Furthermore, a good hash function must satisfy a so-called avalanche criterion: if an input is changes slightly (for example, flipping a single bit), the output changes significantly (e.g., half the output bits flip).
Both are pretty easy to test:
- Generate a random input sequence.
- Flip some bits, record how the output changes.
- Compute how many bits of the output are effectively used – given a random input, how much uncertainty do I have about the resulting hash in bits? I called this metric "Output Entropy", the closer it is to 32 bits, the better.
- Compute how many bits of the output are effectively controlled by the input bits – given a random input and a random bit flip, how much uncertainty do I have about the resulting hash in bits? I called this metric "Avalanche Entropy", the closer it is to 32 bits, the better.
- Compute how many bits of the output change when a single input bit flips. I called this metric "Mean Avalanche Size". The closer it is to 16 bits, the better.
The simplistic algorithm MHash0 from above gave me:
Monoid Homomorphism = True
Non-commutative = False
Output Entropy = 28.637 bits
Avalanche Entropy = 22.791 bits
Mean Avalanche Size = 10.134 bits
Notice that I also tested for non-commutativity for obvious reasons. Non-commutativity requirement gave me a pause for a bit. I knew of only one way to make a non-commutative monoid - use matrix multiplication.
I tried that:
class MHash2(MHash):
bits = 32
mask = 2 ** bits - 1
empty = (1 << 24) + (0x00 << 16) + (0x00 << 8) + (1 << 0)
def combine(self, x, y):
assert 0 <= x < 2**self.bits
assert 0 <= y < 2**self.bits
x00, x01, x10, x11 = (x >> 24) & 0xFF, (x >> 16) & 0xFF, (x >> 8) & 0xFF, (x >> 0) & 0xFF
y00, y01, y10, y11 = (y >> 24) & 0xFF, (y >> 16) & 0xFF, (y >> 8) & 0xFF, (y >> 0) & 0xFF
mul = lambda x, y: x * y
add = lambda x, y: x + y
z00 = add(mul(x00, y00), mul(x01, y10)) & 0xFF
z01 = add(mul(x00, y01), mul(x01, y11)) & 0xFF
z10 = add(mul(x10, y00), mul(x11, y10)) & 0xFF
z11 = add(mul(x10, y01), mul(x11, y11)) & 0xFF
return (z00 << 24) + (z01 << 16) + (z10 << 8) + (z11 << 0)
# Just mixes the 256 values of the input byte up,
# "diffusing" them randomly among 2**32 output
# values.

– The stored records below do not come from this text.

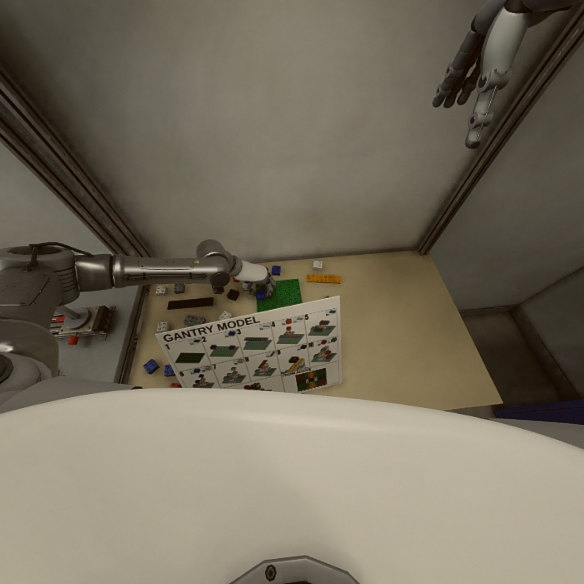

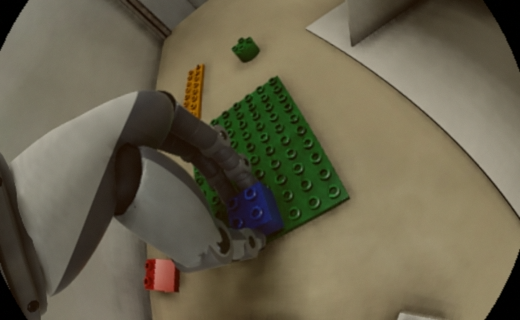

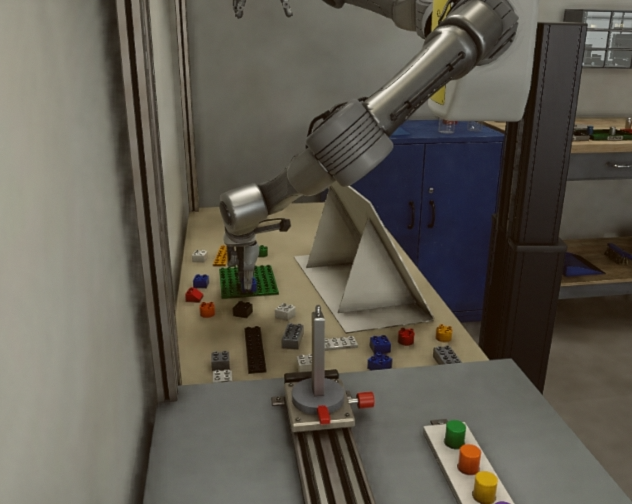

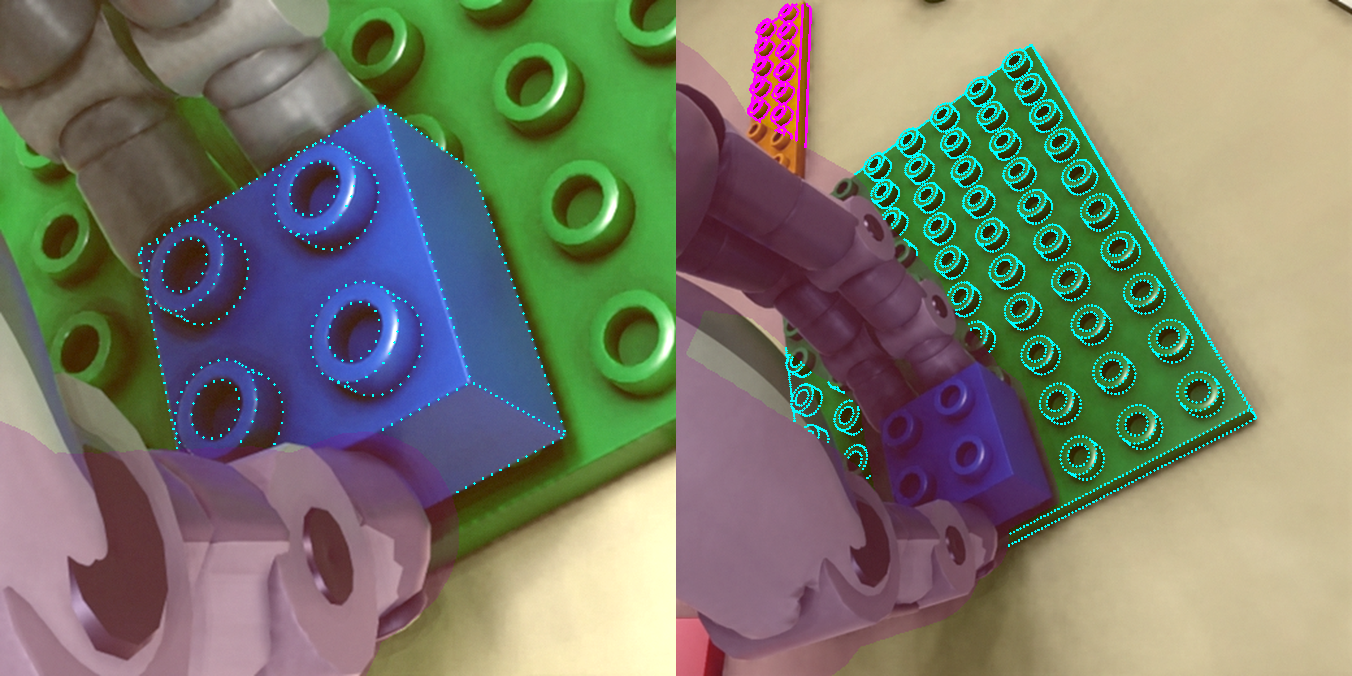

This operation is bijective.
def lift(self, x):
x = (x * 0xfffffd + 0xe6546b64) & self.mask
x = x ^ (x >> 16)
x = (x * 1729) & self.mask
x = x ^ (x >> 10)
x = (x * 1729) & self.mask
x = x ^ (x >> 16)
return x
But was not entirely satisfied with the results:
Monoid Homomorphism = True
Non-commutative = True
Output Entropy = 30.957 bits
Avalanche Entropy = 30.724 bits
Mean Avalanche Size = 13.884 bits
A careful choice of lift function is necessary for good results here. Perhaps a carefully chosen translation table for each byte value would make it work even better...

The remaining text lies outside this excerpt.